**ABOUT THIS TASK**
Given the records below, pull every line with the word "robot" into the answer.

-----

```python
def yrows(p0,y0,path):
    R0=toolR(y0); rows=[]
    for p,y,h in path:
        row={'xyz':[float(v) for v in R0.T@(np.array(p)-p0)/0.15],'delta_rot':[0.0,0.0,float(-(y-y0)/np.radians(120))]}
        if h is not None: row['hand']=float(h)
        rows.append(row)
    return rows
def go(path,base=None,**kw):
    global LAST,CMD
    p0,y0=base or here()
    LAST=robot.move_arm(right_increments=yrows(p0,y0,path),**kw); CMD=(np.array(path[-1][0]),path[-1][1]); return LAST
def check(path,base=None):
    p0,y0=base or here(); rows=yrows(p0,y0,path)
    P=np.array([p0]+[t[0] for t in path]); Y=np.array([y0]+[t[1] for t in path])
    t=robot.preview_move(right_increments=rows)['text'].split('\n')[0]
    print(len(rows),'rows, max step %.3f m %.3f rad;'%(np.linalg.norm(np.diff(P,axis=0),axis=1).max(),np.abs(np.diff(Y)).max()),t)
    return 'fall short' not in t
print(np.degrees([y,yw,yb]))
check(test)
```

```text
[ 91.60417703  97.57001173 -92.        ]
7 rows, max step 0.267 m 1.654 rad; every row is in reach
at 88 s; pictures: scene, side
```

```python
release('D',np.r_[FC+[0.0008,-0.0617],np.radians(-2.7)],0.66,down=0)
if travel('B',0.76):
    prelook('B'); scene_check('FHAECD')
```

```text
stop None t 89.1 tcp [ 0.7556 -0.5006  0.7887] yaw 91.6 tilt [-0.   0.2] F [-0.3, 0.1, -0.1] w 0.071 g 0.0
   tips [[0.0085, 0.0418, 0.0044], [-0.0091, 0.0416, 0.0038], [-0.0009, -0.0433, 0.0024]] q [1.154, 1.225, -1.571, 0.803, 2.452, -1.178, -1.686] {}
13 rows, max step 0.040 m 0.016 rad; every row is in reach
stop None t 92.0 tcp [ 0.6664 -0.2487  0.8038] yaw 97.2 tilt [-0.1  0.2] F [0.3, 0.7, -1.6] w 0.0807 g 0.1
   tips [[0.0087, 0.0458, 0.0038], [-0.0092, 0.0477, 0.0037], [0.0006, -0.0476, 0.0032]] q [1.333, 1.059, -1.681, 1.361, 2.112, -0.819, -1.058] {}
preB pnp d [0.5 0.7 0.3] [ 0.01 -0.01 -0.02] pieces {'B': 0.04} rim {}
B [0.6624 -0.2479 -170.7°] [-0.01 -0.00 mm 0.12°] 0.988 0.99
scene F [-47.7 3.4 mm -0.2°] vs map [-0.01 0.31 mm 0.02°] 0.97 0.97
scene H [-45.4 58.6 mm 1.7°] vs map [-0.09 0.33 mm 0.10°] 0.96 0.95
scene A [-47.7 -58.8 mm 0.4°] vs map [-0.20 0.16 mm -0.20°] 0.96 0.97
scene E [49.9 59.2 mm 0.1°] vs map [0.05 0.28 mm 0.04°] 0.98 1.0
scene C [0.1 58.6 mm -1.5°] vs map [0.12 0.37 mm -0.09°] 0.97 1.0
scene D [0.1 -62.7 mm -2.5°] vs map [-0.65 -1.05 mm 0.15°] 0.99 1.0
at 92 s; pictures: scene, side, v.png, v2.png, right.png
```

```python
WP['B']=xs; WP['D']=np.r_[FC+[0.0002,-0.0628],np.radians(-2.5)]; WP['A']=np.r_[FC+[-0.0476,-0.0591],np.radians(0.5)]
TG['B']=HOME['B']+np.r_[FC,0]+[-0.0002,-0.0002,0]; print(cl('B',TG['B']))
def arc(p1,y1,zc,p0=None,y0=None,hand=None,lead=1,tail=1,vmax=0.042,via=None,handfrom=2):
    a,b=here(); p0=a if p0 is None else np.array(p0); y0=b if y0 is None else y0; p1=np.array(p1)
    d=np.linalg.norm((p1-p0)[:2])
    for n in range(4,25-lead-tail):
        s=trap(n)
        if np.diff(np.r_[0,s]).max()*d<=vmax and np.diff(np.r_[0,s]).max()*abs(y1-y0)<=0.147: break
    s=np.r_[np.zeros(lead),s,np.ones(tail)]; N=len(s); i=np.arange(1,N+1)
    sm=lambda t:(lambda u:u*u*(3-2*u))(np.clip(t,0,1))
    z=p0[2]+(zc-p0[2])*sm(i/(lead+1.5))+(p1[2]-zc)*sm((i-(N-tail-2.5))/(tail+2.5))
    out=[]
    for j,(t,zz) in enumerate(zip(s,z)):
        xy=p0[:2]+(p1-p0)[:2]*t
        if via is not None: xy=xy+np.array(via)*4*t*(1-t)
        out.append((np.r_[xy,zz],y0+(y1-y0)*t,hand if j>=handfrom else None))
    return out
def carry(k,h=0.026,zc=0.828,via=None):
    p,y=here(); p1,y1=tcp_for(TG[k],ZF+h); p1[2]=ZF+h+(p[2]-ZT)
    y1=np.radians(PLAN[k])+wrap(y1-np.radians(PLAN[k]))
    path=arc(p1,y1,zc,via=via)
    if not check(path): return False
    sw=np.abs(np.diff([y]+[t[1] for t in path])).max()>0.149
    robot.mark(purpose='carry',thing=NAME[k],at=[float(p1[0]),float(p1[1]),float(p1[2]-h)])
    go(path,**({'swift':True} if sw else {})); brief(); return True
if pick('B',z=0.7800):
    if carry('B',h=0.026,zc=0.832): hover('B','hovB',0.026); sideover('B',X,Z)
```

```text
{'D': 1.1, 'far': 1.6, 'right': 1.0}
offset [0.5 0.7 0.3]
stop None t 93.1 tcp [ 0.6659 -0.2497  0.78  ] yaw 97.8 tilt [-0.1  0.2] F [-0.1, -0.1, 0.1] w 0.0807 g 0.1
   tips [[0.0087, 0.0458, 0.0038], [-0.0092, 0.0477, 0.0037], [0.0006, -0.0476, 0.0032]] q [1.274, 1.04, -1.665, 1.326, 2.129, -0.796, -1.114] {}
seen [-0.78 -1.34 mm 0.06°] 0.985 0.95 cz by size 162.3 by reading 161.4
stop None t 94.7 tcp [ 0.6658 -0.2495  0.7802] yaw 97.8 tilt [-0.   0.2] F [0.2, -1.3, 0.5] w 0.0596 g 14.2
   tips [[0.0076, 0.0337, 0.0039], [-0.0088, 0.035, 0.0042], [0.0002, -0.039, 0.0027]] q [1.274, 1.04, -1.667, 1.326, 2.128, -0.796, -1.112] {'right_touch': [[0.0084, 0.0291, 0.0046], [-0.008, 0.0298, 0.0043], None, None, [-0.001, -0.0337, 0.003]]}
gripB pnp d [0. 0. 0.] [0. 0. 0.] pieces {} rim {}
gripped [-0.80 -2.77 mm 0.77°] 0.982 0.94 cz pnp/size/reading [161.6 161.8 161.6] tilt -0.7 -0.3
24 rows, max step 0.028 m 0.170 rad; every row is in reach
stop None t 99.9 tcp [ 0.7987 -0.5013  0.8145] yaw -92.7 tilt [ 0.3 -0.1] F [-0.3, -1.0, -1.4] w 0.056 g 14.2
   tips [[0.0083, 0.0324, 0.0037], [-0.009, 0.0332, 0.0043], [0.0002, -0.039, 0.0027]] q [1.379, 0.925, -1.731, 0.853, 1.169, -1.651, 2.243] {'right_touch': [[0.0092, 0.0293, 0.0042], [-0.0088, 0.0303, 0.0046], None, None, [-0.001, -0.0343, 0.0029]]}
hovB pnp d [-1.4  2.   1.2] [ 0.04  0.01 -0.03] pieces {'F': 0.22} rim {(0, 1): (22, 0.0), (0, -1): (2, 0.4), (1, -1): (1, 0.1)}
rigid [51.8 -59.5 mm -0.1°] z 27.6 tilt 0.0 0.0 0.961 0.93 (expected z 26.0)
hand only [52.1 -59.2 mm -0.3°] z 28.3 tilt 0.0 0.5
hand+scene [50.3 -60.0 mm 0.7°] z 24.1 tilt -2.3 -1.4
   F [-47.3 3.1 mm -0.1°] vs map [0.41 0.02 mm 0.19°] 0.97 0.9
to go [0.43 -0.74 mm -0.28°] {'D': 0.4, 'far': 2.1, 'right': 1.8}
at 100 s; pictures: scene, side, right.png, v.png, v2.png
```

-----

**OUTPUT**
    LAST=robot.move_arm(right_increments=yrows(p0,y0,path),**kw); CMD=(np.array(path[-1][0]),path[-1][1]); return LAST
    t=robot.preview_move(right_increments=rows)['text'].split('\n')[0]
    robot.mark(purpose='carry',thing=NAME[k],at=[float(p1[0]),float(p1[1]),float(p1[2]-h)])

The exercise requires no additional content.